Baroness Hale of Richmond

Lord Carswell

Lord Brown of Eaton-under-Heywood

Appeal No. 5 of 2004
(1) Mount Murray Country Club Limited
and
(2) Conrad Hotels Limited
Appellants
and
The Department of Transport of the Isle of Man
Respondent
[Delivered by ] Lord Carswell
1

The first-named appellant Mount Murray Country Club Limited ("Mount Murray") is a development company which planned to develop an estate in the parishes of Santon and Braddan in the Isle of Man, consisting of an hotel and associated leisure facilities and 175 dwelling houses. In accordance with a requirement imposed as a condition of the planning permission granted to it, Mount Murray, before building the houses, constructed a system of drains and sewers, together with a sewage treatment plant, and the sewers and treatment plant subsequently vested in the respondent Department of Transport. A partial connection from the sewer in the street, known as a tail pipe, was made into each house plot. This pipe ran underground to a point within the plot, the end being stopped up. When a house was built on a plot by Mount Murray or its successor in title Conrad Hotels Limited, the tail pipe was opened up and the house drains wereconnected up to it by a pipe termed a lateral pipe, so that foul and surface water and sewage could then discharge into the sewer.

2

It was common case that the sewers in the streets vested in the Department on 31 March 1995, when a batch of house plots was sold by Mount Murray to Conrad Hotels Limited, and that the Department took over the running and control of the sewerage system on 8 August 1995. The issue in this appeal is whether the Department has been entitled since either of these dates to charge a connection fee under Isle of Man legislation when each house was so connected to a tail pipe. For the purpose of deciding upon the exemption from connecting fees claimed by the appellants it is not necessary to determine which of these dates is material for the commencement of the Department's entitlement to charge, since it is agreed that all of the sewers and tail pipes were laid before March 1995.

3

The appellants brought a petition to the Isle of Man High Court, seeking a declaration on an agreed statement of facts that on the true construction of the legislation they were exempt from payment of the connecting fees. The petition was dismissed by Acting Deemster Roger Kaye QC. The appellants appealed against this decision to the Staff of Government Division, but that court (Tattersall JA and Deemster King) dismissed the appeal. The appellants appealed with special leave to the Judicial Committee.

4

The legislation in question is contained in two Isle of Man statutes, which are to be construed together, the Local Government Consolidation Act 1916 and the Local Government (Special Drainage Districts) Act 1952. The question is one of pure construction of the statutory provisions and little assistance is to be obtained from any previous judicial decisions.

5

Most of the material provisions are contained in the 1952 Act. Section 1 empowers the Department to construct public sewers and sewage disposal works, all of which vest in the Department. Section 2 gives the Department power to constitute an area to be a special district for the purposes of charging thereon exclusively the expenses of works of sewerage, which under section 3 is effected by rate throughout the special district according to the valuation of the real estate. The estate was constituted a special drainage district by the Mount Murray District Drainage Order 1993, which came into force on 1 January 1994. By virtue of section 4 of the Act such an order transfers to the Department all functions exercisable by the Parish Commissioners. By section 5 the sewers and sewage works vested in the Department by virtue of theprovisions of the Act belong to and are to be kept in repair by the Department.

6

Section 6 of the 1952 Act makes provision for the connection of drains and private sewers in a special district to the public sewers and for the charging of connection fees. Section 6(1) provides, so far as material:

"Subject to the provisions of this section, the owner or occupier of any premises or the owner of any private sewer within a special district shall be entitled to have his drain or sewer connected to any building made to communicate with the public sewers in the special district and thereby to discharge foul water and surface water from those premises …"

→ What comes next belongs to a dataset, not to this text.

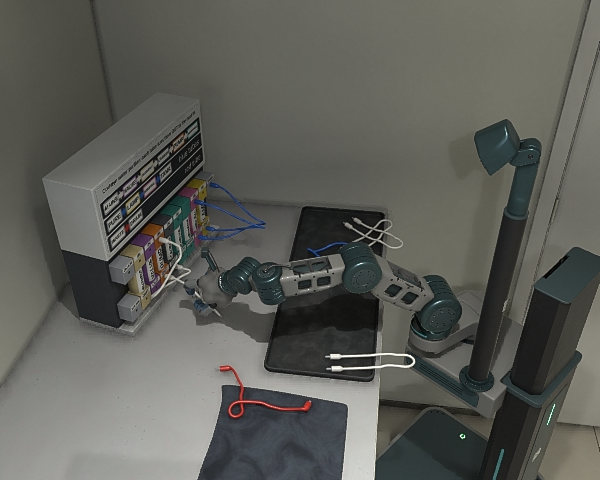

Subsection (2) requires a person desirous of availing himself of the "foregoing" provisions,viz subsection (1), to give notice to the Department of the proposals and before commencing work, to give facilities for superintending its execution, to comply with the Department's requirements about "the mode in which the communications between such drain and sewer and the public sewer is [sic] to be made", to pay the connecting fee payable under subsection (3) and to reinstate and make good after completion of the work any roadway, footpath or bridge broken open. Connecting fees are provided for by subsection (3) in the following terms:

"The owner or occupier of any premises who causes any drain or sewer directly or indirectly to communicate with a public sewer shall in respect of each connection pay to the Department a connecting fee of such an amount as shall from time to time by order be fixed by the Department and approved by Tynwald and such order may fix different amounts for different purposes and in different cases but such order shall differentiate between existing buildings and buildings erected after the commencement of this Act."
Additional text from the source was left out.